You can see this binary decision making beautifully on the current COVID Tests Ordering system on the NHS website – the questions you have to go through are very similar to an if/else statement and what that means is that there is nothing outside these decisions – there are no grey areas, there no room for manoeuvre, yes, that is my address, but I won’t be there on Tuesday can you deliver on Wednesday.

As a result, a web developer has to consider every eventuality. Again you can see this happening in something like AI or Robotics, our designers know they want a robotic hoover to work, but they cannot consider all eventualities, every home is different on dozens of different levels from pets to skyscrapers.

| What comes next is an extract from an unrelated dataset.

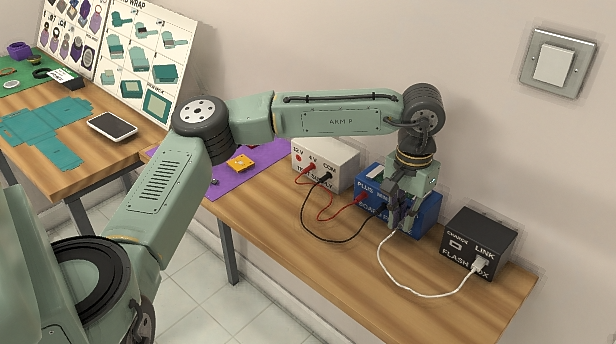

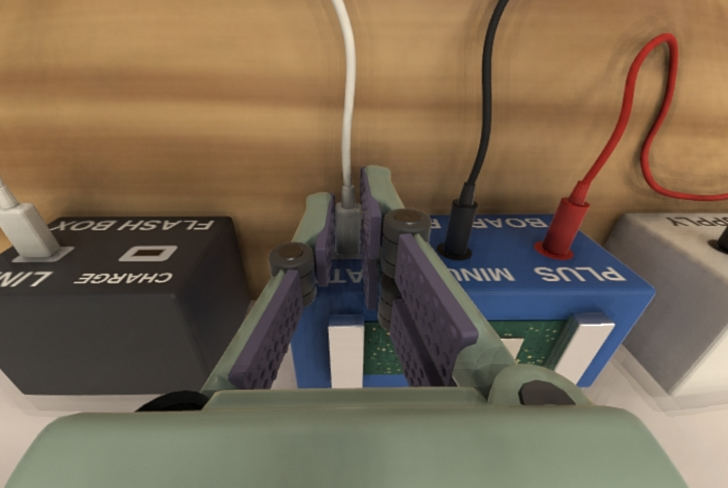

Designing any electric car is a pain if you live on the 23rd floor of a block of flats.

And so the work goes on… the time is invested in solving all these issues, and our clients worry about dozens of different aspects of their website from SEO to whether web forms work, from the colour of their logo to the tense used in explaining what they offer and everyone is different.

Could it be simpler?

That is an interesting question. Simplicity comes from restriction. If there was only one way to build an eCommerce website would it be simpler?

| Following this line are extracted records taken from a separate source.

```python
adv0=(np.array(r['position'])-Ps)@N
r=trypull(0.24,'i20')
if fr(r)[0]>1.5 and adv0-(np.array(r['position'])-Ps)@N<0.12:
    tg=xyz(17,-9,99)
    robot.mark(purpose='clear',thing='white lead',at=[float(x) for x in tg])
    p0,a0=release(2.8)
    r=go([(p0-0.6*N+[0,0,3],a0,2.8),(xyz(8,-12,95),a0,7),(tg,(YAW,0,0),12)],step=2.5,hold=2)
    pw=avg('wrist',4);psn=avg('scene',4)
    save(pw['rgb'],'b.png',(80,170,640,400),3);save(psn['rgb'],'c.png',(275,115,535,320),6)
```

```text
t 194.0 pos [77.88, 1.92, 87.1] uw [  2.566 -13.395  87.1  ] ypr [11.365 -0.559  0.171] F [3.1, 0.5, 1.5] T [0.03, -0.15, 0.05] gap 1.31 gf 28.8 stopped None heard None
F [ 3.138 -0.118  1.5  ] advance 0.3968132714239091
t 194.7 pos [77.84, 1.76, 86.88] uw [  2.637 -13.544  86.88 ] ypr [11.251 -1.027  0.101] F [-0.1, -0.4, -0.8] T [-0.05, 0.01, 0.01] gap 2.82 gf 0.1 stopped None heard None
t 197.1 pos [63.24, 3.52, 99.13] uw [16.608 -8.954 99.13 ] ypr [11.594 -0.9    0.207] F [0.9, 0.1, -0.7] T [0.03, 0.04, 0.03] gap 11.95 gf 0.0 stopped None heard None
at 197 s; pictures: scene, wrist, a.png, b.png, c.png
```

However, I actually think it could be a lot simpler if only we as humans would be more accommodating and if the ‘profit’ motive of our current world was a lot less prevalent. How and why? Because if we shared our knowledge more – we’d have far less work to do.

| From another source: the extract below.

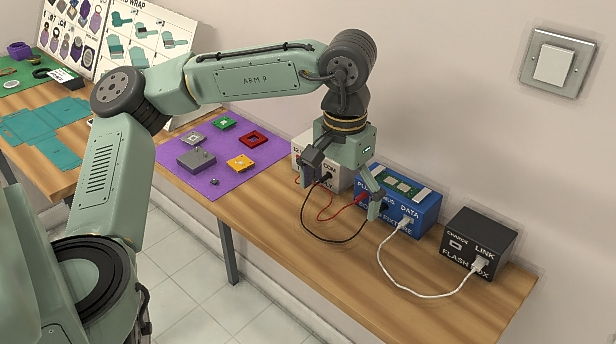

Tech is complicated – a web developer writes some code only he knows what he’s written. There is actually no mechanism today to allow anyone to see how he made something work. Compare that to a car built 50 years ago, or a cart built 300 years ago. Never before in human history has so much knowledge been hidden from so many people. We don’t farm, people don’t understand where their food comes from, or how cotton is made or carpentry. the argument runs – they don’t need to, they can concentrate on what they do know, but I would put it to you that we don’t need all this complication, that takes up all our time. I don’t need to have multiple methods of seeing my bank balance. I don’t need a car that drives 1000 miles on one charge, I don’t need all the plastic a supermarket gives me.

Tim Burners-Lee the founder of the web summed it up nicely, the concept of the web was that people would hyperlink their knowledge to connect to other peoples knowledge. i.e. you shared your knowledge. Instead, we’ve built a web that demands we spend all our time on a small selection of websites, preferably ones that are super secure and offer the least amount of real value to us at all.

Web costs are skyrocketing, more so due to the pandemic, but the main reason for it is that we’re building the binary decision-maker into everything we do, it means a vastly more complicated world and one with ultimately less choice for a lot more money.